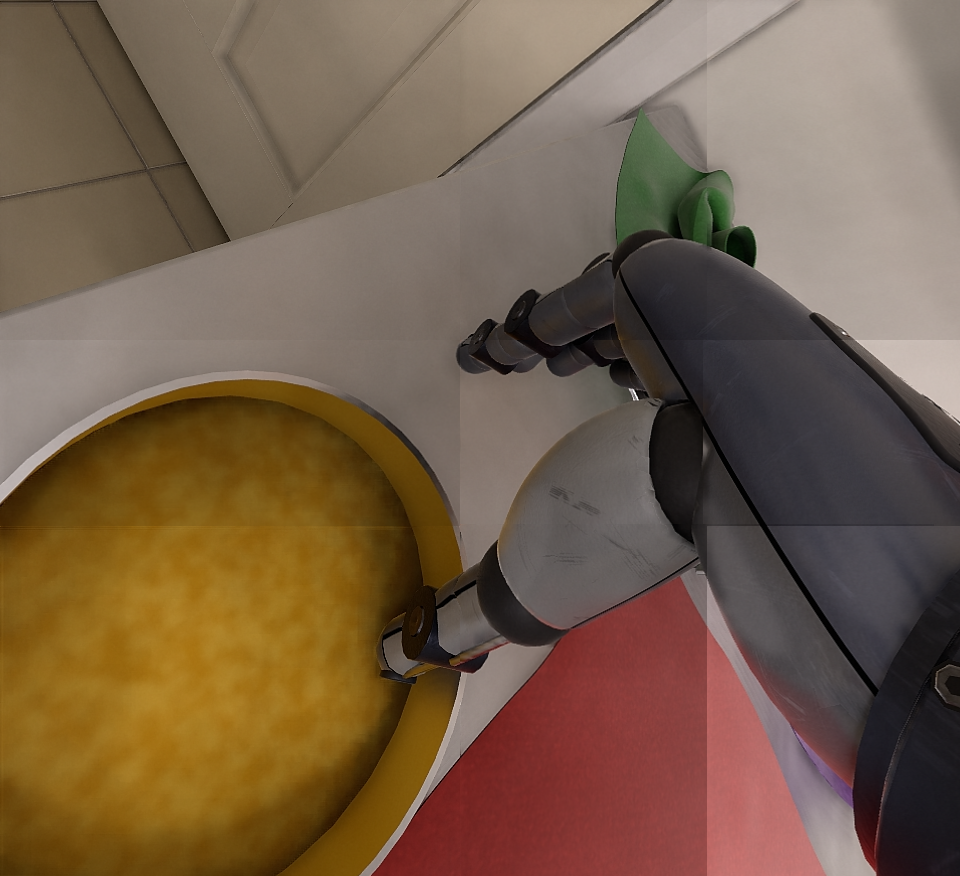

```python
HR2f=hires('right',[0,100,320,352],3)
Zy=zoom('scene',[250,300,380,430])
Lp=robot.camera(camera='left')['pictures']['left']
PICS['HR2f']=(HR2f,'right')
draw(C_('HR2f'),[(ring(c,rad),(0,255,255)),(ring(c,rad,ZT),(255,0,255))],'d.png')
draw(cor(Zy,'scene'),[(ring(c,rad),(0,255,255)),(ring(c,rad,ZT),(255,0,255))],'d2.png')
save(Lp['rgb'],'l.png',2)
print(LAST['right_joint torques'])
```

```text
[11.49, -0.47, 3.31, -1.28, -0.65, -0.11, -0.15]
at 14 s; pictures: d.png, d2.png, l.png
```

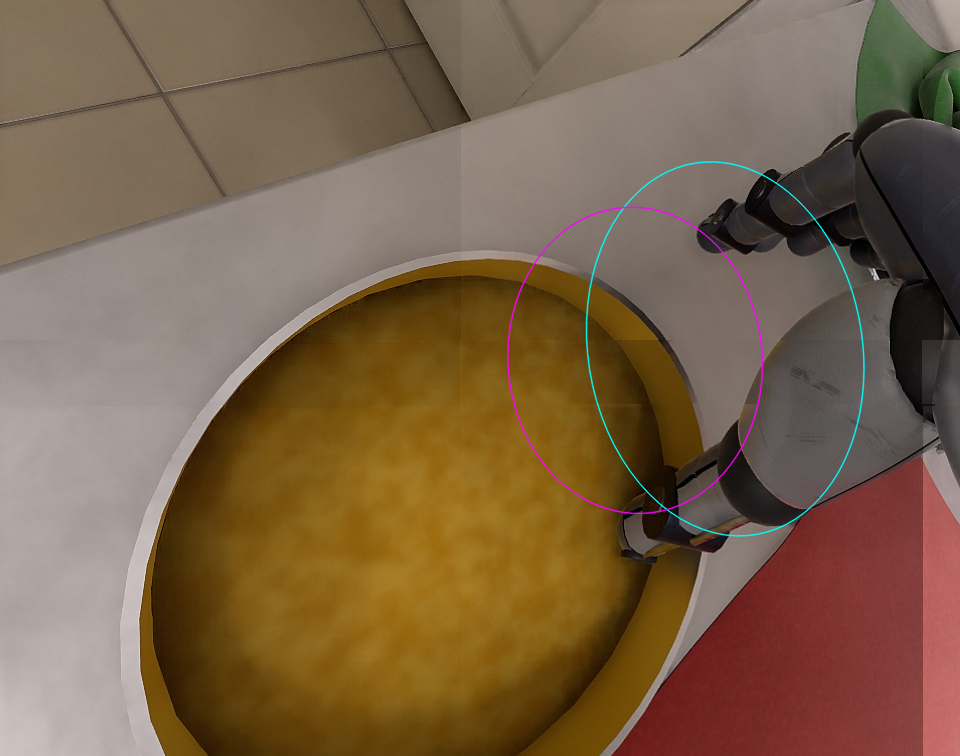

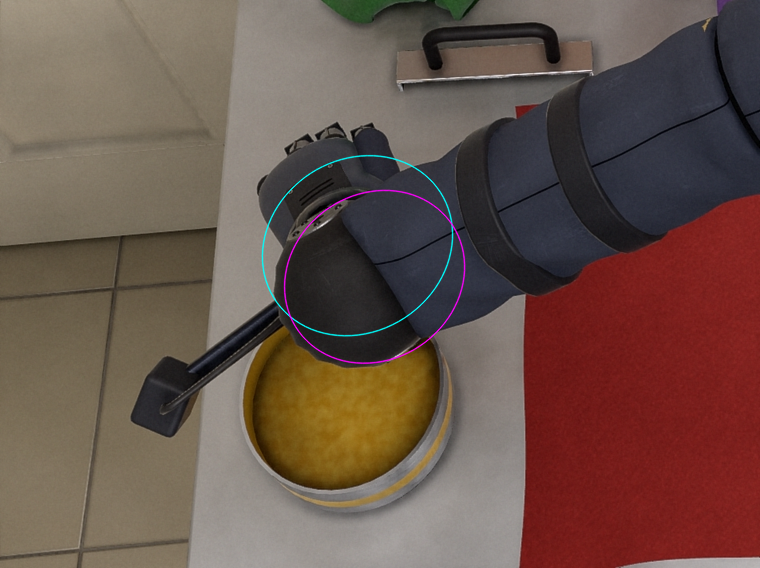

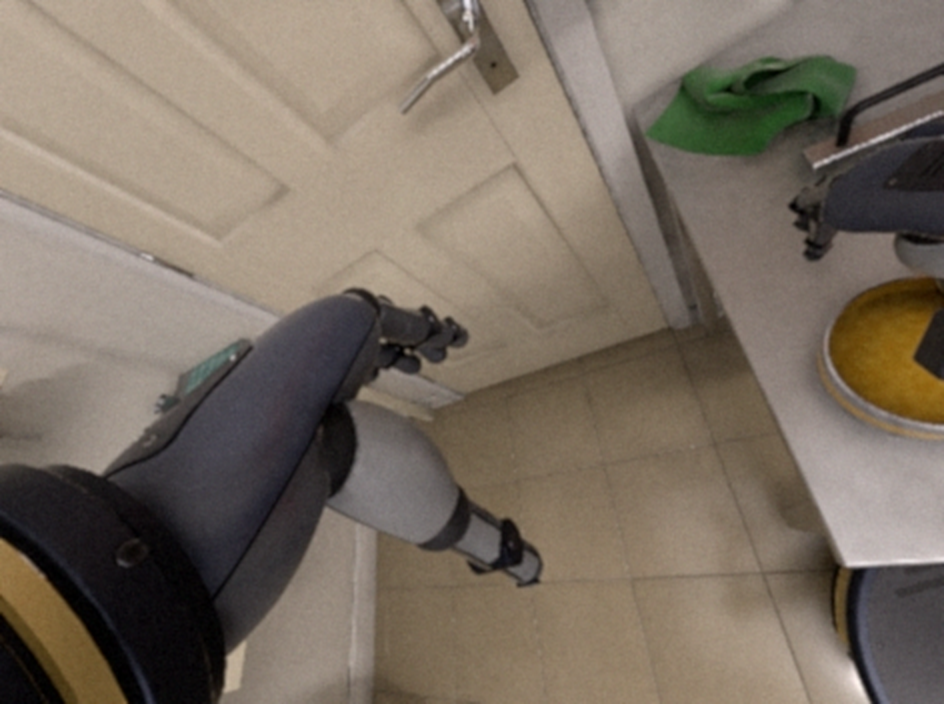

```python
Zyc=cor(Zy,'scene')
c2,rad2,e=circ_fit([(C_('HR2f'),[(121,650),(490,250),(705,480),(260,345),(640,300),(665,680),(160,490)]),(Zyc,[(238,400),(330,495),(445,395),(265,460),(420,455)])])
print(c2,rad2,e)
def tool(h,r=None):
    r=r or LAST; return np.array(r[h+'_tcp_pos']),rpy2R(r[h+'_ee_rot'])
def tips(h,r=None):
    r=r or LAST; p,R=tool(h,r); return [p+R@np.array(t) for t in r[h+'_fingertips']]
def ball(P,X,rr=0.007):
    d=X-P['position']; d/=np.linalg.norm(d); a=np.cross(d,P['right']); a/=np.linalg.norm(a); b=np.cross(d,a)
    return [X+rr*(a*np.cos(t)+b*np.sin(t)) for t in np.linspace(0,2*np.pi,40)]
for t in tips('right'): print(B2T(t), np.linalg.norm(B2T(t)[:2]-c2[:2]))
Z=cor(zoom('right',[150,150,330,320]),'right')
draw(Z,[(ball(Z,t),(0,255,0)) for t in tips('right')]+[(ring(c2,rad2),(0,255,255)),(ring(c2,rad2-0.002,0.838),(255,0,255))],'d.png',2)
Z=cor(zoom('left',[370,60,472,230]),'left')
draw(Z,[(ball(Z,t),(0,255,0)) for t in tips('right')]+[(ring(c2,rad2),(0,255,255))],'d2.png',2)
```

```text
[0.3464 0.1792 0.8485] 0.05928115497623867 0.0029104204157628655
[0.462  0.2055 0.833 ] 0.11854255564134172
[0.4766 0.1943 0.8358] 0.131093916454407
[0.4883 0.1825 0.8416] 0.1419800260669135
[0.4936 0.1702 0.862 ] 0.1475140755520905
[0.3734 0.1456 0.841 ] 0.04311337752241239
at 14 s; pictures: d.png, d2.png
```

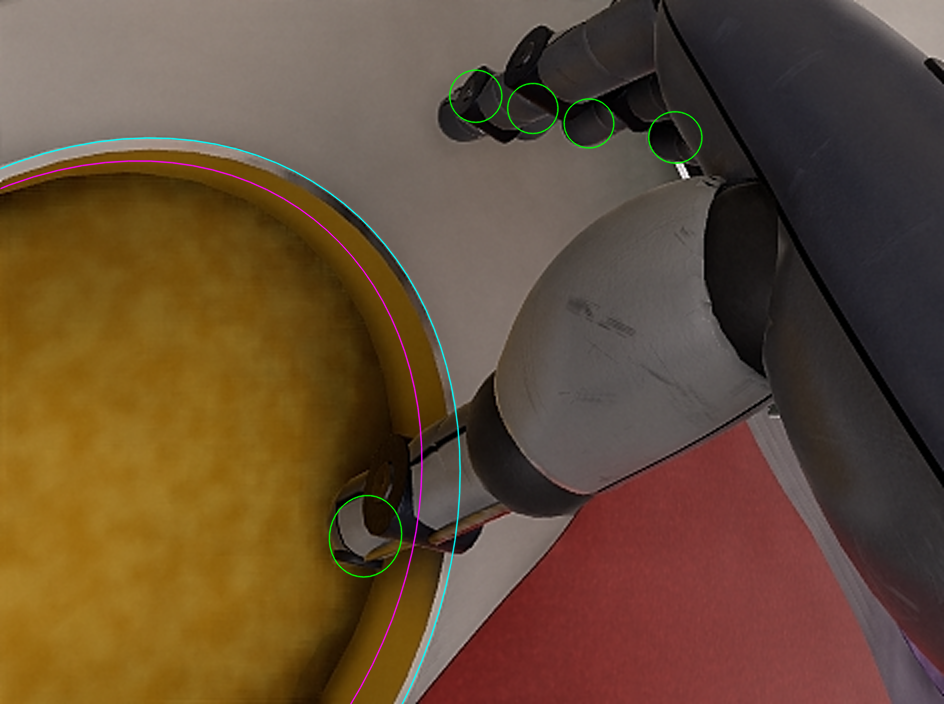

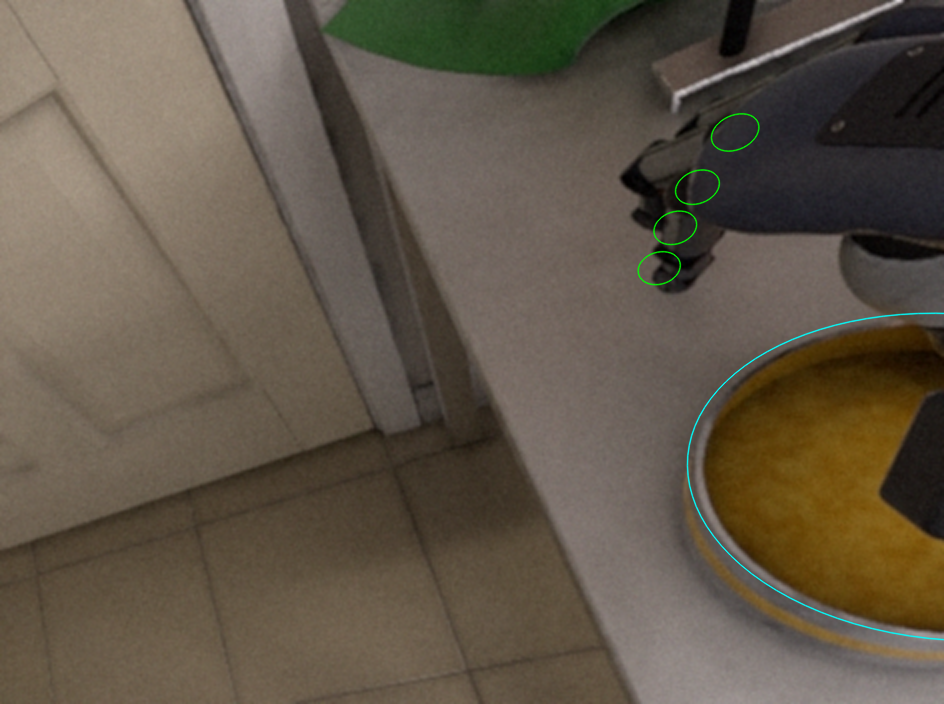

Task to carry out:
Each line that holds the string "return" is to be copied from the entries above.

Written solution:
    r=r or LAST; return np.array(r[h+'_tcp_pos']),rpy2R(r[h+'_ee_rot'])
    r=r or LAST; p,R=tool(h,r); return [p+R@np.array(t) for t in r[h+'_fingertips']]
    return [X+rr*(a*np.cos(t)+b*np.sin(t)) for t in np.linspace(0,2*np.pi,40)]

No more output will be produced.